Off the pitch and off of the mic, the comparison is less clear cut, as Rashford’s off-field influence is quite tangible, whereas Dave’s is usually illustrated through his music. Rashford has used his voice to extensively campaign for better funding of school-provided meals for underprivileged children in the UK, as well as starting a book club to inspire more children to read. As a 23-year-old, Rashford has exceeded many people’s expectations and has refused just to be a footballer.
As mentioned above, Dave’s activism isn’t as tangible and direct as Rashford’s, because most of it features in the content of his songs. A song that received lots of attention is Dave’s aforementioned track “Black,” which he performed at the BRIT Awards. He calls out current England Prime Minister Boris Johnson, which has seen the video soar well past the expected view count.
These two young men have the world at their feet and have decided that they want to make it a better place. Being so close in age, having prodigy-level talent, and refusing to stay silent on social issues will link these two for a long time coming.

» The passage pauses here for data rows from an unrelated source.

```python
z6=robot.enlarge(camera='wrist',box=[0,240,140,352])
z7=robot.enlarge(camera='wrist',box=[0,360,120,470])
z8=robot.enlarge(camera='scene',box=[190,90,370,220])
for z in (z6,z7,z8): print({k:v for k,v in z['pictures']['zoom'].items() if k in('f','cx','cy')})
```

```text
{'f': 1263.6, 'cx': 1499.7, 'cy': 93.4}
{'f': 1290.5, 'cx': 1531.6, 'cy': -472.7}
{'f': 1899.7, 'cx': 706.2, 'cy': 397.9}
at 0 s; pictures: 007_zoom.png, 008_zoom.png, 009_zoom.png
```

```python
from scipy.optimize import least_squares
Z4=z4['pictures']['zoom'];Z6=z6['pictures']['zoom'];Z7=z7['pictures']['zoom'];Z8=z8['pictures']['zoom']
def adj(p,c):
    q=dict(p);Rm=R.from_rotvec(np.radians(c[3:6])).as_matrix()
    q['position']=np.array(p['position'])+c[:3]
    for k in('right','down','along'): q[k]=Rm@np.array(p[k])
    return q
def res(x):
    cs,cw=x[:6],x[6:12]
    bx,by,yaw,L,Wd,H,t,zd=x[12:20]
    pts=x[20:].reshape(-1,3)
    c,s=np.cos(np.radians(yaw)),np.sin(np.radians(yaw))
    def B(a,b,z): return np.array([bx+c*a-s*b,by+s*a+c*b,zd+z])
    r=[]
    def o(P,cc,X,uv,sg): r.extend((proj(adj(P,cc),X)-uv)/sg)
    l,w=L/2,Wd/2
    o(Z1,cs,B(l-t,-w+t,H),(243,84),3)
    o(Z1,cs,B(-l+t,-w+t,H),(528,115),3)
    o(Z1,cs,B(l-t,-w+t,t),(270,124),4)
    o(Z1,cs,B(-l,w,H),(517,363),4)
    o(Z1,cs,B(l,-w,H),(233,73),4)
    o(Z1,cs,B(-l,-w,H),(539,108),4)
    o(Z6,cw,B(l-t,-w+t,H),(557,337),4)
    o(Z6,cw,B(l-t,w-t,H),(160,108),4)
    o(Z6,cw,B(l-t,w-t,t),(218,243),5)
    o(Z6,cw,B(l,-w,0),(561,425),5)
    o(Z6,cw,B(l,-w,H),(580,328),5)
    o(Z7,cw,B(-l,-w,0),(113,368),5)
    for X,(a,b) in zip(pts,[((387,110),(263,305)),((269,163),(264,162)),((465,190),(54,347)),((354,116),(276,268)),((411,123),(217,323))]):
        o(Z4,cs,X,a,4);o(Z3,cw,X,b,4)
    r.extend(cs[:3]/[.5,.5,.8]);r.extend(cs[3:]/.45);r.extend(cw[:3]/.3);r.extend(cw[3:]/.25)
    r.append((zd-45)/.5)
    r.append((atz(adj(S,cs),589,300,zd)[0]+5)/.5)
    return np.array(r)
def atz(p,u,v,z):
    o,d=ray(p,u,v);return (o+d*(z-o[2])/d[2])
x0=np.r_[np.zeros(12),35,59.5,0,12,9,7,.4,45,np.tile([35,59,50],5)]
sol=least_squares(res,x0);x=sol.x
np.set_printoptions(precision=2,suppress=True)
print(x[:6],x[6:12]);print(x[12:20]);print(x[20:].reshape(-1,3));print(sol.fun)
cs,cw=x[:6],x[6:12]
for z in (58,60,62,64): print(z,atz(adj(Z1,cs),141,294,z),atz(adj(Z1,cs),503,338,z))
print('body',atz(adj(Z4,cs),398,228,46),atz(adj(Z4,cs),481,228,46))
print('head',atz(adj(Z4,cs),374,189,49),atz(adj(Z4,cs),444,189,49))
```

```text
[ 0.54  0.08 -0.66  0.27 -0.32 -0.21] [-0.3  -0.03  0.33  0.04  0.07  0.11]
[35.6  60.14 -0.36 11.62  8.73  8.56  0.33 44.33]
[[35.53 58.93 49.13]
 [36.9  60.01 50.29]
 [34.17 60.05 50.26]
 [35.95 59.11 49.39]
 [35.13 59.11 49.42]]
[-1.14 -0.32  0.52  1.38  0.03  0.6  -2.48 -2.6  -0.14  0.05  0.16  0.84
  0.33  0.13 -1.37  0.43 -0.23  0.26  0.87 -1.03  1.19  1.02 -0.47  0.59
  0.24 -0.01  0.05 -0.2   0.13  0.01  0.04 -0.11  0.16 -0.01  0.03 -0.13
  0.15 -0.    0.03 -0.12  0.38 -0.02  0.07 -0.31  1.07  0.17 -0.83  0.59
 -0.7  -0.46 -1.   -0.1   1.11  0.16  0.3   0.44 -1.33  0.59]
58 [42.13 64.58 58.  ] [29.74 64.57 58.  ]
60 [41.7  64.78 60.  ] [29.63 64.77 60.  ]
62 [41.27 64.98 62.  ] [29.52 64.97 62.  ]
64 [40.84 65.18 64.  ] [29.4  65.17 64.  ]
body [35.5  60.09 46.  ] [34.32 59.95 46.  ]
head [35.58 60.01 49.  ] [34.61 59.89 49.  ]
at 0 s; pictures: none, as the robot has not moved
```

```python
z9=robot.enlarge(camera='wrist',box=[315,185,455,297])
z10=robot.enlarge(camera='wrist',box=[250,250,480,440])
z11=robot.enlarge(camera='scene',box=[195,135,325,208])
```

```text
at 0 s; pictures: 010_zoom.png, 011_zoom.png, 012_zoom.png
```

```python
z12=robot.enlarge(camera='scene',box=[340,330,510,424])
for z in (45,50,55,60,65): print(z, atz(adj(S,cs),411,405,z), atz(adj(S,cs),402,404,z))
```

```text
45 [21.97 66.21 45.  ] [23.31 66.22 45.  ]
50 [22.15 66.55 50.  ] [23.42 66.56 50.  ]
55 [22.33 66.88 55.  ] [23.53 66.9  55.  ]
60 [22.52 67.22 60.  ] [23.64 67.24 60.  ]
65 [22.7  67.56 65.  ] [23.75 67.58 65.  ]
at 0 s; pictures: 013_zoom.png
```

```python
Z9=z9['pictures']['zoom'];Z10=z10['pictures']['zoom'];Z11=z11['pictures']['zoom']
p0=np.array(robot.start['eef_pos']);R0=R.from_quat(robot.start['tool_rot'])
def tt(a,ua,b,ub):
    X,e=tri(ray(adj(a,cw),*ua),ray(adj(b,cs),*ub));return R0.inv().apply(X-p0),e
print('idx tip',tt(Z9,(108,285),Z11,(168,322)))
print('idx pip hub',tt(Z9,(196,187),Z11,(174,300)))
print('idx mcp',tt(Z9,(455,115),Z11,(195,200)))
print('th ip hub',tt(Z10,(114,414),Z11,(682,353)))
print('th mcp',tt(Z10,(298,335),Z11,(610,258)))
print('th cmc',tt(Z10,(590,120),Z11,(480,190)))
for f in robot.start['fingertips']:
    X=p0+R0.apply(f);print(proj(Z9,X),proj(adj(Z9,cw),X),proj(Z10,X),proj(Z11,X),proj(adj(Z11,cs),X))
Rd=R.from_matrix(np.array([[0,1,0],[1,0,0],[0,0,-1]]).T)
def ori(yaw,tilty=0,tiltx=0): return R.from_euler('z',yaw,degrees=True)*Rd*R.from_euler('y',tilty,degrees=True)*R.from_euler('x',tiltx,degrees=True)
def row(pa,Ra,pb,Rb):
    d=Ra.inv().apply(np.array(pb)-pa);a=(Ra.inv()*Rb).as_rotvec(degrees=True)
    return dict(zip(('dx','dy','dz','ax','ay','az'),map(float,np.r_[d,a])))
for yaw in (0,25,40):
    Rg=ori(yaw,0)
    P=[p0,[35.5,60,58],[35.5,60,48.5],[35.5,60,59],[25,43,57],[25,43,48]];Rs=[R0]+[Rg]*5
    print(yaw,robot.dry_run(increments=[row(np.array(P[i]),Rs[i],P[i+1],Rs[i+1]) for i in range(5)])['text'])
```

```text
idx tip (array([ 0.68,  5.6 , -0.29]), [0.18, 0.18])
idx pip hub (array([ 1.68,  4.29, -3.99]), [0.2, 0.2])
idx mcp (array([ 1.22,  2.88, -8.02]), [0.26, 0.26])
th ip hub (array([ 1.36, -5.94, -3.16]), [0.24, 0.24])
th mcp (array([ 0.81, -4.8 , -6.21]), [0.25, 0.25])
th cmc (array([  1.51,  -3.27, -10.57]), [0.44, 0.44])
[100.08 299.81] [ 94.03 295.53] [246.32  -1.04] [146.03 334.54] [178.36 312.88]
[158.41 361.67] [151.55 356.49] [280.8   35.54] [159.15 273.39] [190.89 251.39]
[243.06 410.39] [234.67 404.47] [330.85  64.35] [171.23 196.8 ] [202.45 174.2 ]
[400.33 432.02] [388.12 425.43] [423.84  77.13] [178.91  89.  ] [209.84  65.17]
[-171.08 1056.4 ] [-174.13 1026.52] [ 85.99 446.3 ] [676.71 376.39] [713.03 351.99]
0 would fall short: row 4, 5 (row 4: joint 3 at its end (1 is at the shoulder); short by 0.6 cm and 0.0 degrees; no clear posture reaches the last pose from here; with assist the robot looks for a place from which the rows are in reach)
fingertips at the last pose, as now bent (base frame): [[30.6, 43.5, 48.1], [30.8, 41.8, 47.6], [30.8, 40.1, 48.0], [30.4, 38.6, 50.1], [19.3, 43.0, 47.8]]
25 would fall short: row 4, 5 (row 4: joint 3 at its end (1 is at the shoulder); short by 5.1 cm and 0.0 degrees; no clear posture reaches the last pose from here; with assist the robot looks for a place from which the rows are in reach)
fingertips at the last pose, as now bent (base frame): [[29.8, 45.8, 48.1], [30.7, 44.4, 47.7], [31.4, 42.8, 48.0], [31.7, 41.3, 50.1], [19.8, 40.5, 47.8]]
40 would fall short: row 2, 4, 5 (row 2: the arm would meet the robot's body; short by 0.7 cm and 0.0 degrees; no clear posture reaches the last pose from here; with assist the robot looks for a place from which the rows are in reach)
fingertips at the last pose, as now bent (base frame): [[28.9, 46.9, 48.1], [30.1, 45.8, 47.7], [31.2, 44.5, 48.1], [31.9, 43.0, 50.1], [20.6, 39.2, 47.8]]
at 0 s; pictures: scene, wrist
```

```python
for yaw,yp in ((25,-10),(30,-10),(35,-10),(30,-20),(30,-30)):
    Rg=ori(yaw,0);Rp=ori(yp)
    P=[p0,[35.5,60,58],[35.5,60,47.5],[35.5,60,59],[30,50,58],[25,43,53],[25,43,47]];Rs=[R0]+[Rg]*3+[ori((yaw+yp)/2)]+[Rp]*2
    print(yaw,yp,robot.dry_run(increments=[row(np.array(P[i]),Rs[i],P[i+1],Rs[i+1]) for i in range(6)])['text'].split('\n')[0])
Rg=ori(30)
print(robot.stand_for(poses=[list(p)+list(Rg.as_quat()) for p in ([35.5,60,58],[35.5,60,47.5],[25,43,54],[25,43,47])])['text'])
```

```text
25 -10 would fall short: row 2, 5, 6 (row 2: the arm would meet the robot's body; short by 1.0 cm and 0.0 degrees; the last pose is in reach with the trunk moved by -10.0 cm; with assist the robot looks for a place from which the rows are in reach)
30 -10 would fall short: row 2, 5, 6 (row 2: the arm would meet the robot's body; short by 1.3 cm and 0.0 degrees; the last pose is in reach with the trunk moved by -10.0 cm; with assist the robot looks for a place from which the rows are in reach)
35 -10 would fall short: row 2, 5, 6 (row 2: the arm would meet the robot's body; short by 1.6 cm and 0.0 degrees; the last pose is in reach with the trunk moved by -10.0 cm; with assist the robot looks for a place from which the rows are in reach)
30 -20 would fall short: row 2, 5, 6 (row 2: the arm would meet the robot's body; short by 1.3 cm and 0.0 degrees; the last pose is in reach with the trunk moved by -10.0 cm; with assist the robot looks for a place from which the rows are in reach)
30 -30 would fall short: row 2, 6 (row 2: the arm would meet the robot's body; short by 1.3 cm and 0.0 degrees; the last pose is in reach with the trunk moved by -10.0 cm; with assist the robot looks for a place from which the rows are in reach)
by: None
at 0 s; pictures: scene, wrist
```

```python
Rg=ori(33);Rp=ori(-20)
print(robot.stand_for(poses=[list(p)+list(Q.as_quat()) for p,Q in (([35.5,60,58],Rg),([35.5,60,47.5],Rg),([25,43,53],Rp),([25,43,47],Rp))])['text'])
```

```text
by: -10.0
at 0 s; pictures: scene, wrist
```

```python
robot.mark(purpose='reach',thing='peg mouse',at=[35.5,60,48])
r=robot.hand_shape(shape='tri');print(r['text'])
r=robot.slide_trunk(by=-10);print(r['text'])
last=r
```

Counter: Stormzy — Victoria Hernandez
Stormzy is a better fit to compare to Marcus Rashford because he’s had more success in the big leagues than Dave, but is still an exciting young star. Dave has been grinding in the rap game for a while, received a big co-sign from Drake, and his debut album Psychodrama from last year was his biggest project yet. It did receive critical acclaim, awards, and attention overseas, but he hasn’t quite reached the levels of success that Stormzy or Rashford have.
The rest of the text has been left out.